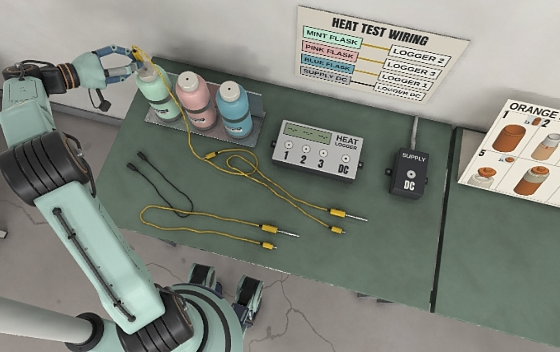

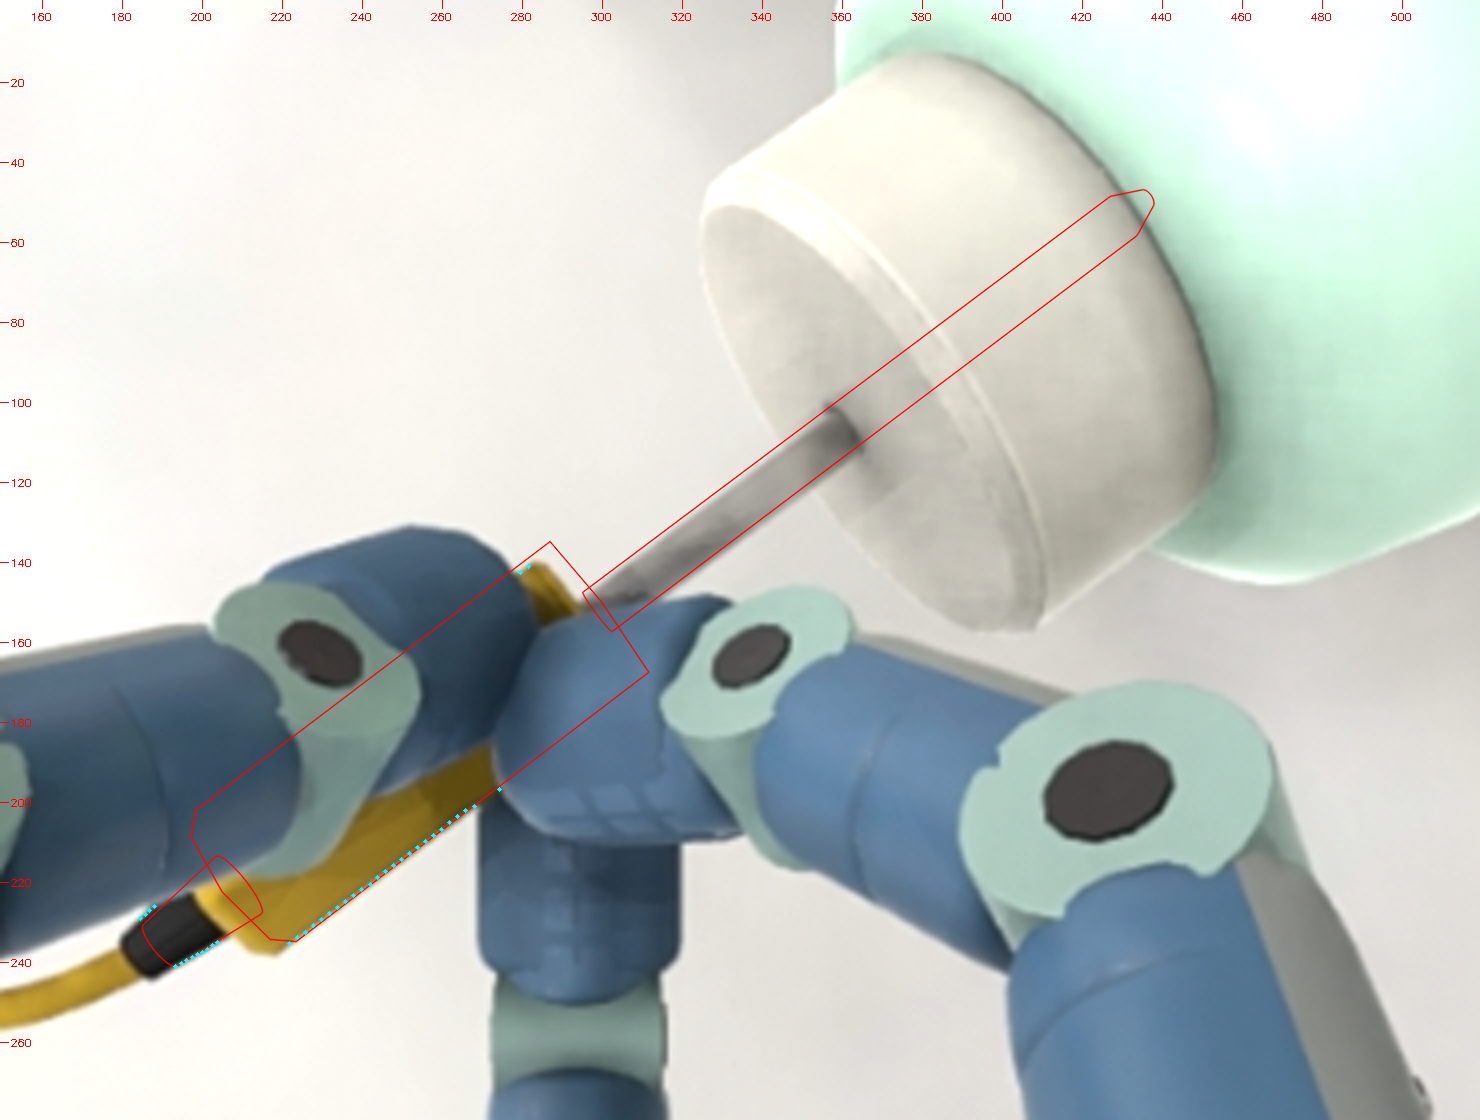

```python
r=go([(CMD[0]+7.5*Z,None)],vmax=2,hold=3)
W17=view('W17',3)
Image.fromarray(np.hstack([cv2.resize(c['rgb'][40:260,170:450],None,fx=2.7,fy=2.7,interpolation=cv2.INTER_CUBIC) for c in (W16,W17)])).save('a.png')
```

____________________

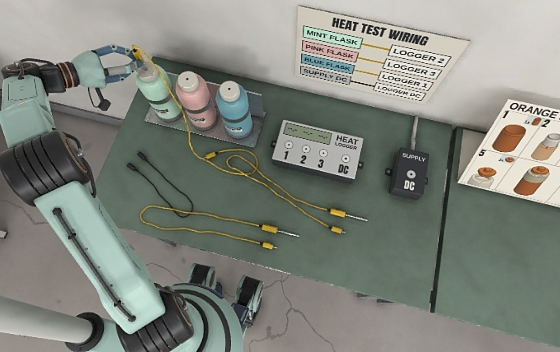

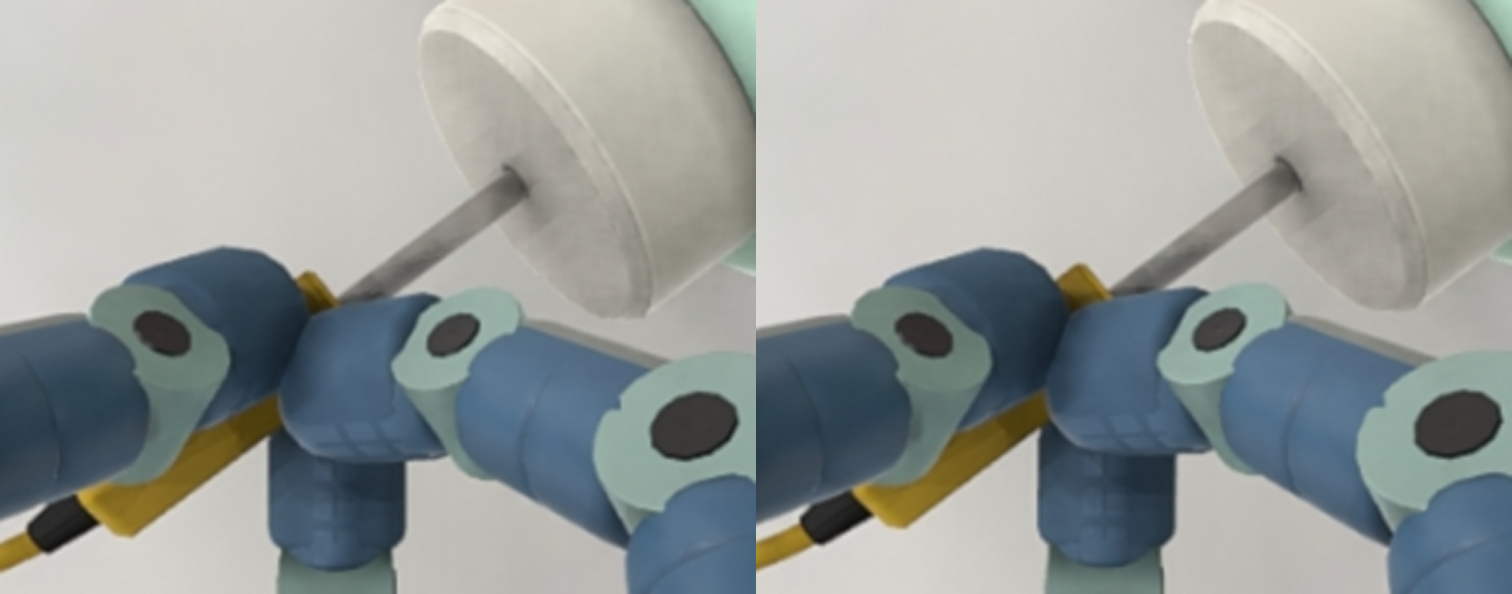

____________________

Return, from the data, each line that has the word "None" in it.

r=go([(CMD[0]+7.5*Z,None)],vmax=2,hold=3)
Image.fromarray(np.hstack([cv2.resize(c['rgb'][40:260,170:450],None,fx=2.7,fy=2.7,interpolation=cv2.INTER_CUBIC) for c in (W16,W17)])).save('a.png')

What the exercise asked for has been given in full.